DSM-5 revisions for personality disorders reflect major change

July 11, 2011 in Medicine & Health / Psychology & Psychiatry

The American Psychiatric Association’s diagnostic criteria for the fifth edition of the Diagnostic and Statistical Manual of Mental Disorders (DSM) propose a significant reformulation in how personality disorders are identified and assessed. The change integrates disorder types with pathological personality traits and, most importantly, levels of impairment in what is known as “personality functioning.”

With its multidimensional framework, this hybrid model is very different from the way are presented as rigid behavioral categories in the current manual. The goal of the new criteria is to maximize their utility to clinicians and benefit to patients.

DSM is the standard classification used by mental health and other health professionals for diagnostic and research purposes. The manual’s next edition, representing the latest scientific understanding of the etiology, characteristics and relationships of mental disorders, will be published in 2013. Release of DSM-5 will culminate more than a decade of rigorous work involving hundreds of experts from the United States and abroad.
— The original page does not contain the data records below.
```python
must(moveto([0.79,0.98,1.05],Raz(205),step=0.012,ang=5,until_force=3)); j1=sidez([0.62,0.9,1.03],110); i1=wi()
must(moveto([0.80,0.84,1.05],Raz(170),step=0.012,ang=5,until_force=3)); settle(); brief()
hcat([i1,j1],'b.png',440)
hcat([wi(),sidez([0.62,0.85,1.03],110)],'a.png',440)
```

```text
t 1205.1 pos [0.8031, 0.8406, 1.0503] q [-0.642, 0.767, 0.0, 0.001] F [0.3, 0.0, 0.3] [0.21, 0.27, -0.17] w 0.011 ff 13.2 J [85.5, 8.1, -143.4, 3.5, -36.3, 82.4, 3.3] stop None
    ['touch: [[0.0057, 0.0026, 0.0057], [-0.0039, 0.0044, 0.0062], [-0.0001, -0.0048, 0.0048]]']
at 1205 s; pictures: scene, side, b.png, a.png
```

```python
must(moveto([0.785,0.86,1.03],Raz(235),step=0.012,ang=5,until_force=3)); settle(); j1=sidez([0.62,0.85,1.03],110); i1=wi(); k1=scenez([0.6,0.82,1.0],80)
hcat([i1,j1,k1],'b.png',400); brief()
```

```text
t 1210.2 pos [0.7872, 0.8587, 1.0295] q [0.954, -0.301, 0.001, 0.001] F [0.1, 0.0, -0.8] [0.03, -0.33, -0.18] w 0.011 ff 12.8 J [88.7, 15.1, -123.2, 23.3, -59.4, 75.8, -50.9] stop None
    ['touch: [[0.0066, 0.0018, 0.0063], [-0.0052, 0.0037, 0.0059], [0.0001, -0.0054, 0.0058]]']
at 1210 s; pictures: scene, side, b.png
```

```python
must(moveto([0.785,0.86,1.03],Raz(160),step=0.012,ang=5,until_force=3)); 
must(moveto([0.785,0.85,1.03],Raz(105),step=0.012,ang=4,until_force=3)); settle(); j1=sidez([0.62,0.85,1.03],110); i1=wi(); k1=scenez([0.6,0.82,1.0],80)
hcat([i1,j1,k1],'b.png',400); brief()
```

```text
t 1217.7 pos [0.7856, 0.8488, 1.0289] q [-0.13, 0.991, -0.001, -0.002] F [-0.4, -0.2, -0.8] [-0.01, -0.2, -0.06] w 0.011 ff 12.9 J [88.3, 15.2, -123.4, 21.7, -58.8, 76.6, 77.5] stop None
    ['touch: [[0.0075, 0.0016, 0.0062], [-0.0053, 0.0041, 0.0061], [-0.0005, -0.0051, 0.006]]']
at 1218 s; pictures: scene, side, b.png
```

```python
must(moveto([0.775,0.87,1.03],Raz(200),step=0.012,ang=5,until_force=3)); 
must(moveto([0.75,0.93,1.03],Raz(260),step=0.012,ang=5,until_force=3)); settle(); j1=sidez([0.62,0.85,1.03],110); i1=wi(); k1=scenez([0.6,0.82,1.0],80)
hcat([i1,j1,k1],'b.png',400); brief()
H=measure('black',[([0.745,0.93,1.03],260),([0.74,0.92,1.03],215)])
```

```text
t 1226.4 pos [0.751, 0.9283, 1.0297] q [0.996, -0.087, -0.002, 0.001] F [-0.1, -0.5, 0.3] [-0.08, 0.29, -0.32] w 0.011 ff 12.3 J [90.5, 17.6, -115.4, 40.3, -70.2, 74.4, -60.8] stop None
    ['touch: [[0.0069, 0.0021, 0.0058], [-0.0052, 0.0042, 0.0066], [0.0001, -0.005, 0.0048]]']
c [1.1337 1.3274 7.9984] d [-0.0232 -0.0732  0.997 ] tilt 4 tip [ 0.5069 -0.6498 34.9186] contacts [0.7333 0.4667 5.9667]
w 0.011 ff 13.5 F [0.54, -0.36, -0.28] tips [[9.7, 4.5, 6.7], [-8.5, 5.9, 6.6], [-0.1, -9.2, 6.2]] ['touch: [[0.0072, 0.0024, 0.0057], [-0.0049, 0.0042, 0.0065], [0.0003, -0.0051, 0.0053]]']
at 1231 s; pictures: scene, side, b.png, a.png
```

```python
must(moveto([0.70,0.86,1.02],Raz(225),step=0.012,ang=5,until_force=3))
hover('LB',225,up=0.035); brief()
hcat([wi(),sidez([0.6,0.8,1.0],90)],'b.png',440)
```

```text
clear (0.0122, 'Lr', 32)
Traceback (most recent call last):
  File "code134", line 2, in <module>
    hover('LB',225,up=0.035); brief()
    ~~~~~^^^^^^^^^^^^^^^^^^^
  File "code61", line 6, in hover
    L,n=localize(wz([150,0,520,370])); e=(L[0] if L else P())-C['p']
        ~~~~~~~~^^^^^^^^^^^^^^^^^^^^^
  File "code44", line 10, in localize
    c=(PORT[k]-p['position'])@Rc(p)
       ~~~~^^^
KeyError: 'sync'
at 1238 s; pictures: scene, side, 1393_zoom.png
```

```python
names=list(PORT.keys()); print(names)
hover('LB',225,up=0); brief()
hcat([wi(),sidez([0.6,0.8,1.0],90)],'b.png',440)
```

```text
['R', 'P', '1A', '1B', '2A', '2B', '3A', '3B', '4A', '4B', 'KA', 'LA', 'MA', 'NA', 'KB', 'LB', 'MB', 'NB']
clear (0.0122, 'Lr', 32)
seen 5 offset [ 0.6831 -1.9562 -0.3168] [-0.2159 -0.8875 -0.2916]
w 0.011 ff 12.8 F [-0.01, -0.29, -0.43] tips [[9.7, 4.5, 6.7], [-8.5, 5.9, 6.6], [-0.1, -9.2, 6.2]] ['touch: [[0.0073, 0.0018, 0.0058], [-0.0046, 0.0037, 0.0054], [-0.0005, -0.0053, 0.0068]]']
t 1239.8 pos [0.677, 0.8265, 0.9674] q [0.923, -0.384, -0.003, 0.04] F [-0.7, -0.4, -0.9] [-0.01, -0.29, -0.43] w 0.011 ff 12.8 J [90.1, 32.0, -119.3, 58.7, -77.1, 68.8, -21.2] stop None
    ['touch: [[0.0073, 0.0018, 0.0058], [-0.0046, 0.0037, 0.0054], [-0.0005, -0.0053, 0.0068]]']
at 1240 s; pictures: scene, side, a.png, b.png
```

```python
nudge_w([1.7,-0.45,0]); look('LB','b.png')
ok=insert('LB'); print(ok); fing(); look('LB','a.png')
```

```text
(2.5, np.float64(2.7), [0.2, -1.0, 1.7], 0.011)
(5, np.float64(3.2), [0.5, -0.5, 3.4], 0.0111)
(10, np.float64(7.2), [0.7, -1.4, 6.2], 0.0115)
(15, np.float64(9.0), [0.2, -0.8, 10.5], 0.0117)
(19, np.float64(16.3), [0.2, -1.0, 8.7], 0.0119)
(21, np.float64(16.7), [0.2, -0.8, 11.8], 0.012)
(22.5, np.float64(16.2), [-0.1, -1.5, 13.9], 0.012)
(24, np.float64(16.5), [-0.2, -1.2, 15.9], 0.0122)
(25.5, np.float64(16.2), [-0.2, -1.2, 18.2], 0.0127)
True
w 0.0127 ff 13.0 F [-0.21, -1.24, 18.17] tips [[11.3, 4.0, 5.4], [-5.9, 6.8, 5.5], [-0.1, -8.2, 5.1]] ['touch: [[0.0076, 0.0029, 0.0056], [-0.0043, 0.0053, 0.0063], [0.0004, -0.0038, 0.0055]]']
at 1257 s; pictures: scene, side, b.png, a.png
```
The new draft criteria for personality disorders are currently being evaluated through field trials in real-world clinical settings across the country. Public comment also is invited on the proposed revisions to these and other diagnostic criteria. Submissions will now be accepted through July 15. All criteria are available for review on www.dsm5.org .

As recommended by the DSM-5 Personality and Personality Disorders Work Group, 10 categories will be reduced to six specific personality disorder types (antisocial, avoidant, borderline, narcissistic, obsessive/compulsive and schizotypal). But for a diagnosis within these descriptive classifications, several conditions must be met.

Critically, a person must have significant impairment in the two areas of personality functioning – self and interpersonal. Self is defined as how patients view themselves as well as how they identify and pursue goals in life. Interpersonal is defined as whether an individual is able to understand other people’s perspectives and form close relationships. The scale by which these will be judged ranges from mild to extreme.

In addition, the work group determined that pathological personality traits must be present in at least one of five broad areas – such as whether a person is antagonistic versus able to get along with others, or impulsive versus able to think through possible consequences of action.

“The importance of personality functioning and personality traits is the major innovation here,” said Andrew Skodol, M.D., the work group’s chair and a research professor of psychiatry at the University of Arizona College of Medicine. “In the past, we viewed personality disorders as binary. You either had one or you didn’t. But we now understand that personality pathology is a matter of degree.”

Noted Robert Krueger, Ph.D., a member of the work group and a professor of psychology at the University of Minnesota, “Our proposed criteria get away from the idea that personality pathology is just a group of disorders. We’re instead defining it as a much broader characteristic.”

Underlying the work group’s recommendations are longitudinal studies and other clinical research since the early 1990s that have revealed the shortcomings of the current behavior-based criteria. Because behavior can be intermittent and changeable over time, the criteria can hinder an accurate diagnosis and even impede treatment.

By contrast, impairments in personality functioning and pathological personality traits tend to be more stable over time and consistent regardless of the situation. Both stability and consistency would be required under the revisions to the diagnostic criteria.

Over the next year, the DSM-5 Task Force and its work groups will continue refining the categories and specifics of all disorders to be included in the next edition. The current public comment period will play into their deliberations. As with the first public review last year, when the APA received more than 8,000 written responses from clinicians, researchers and family and patient advocates, every comment will be considered. As of mid-June, nearly 1,800 additional responses had been submitted.

In the meantime, the first round of field trials continues at nearly a dozen larger academic and clinical centers; almost 3,900 mental health professionals in individual practice and smaller settings also will participate before the trials conclude. Another public comment period on the criteria will then follow.

The DSM-5 diagnostic criteria will be determined by 2012 and submitted to the APA’s Board of Trustees for review and approval.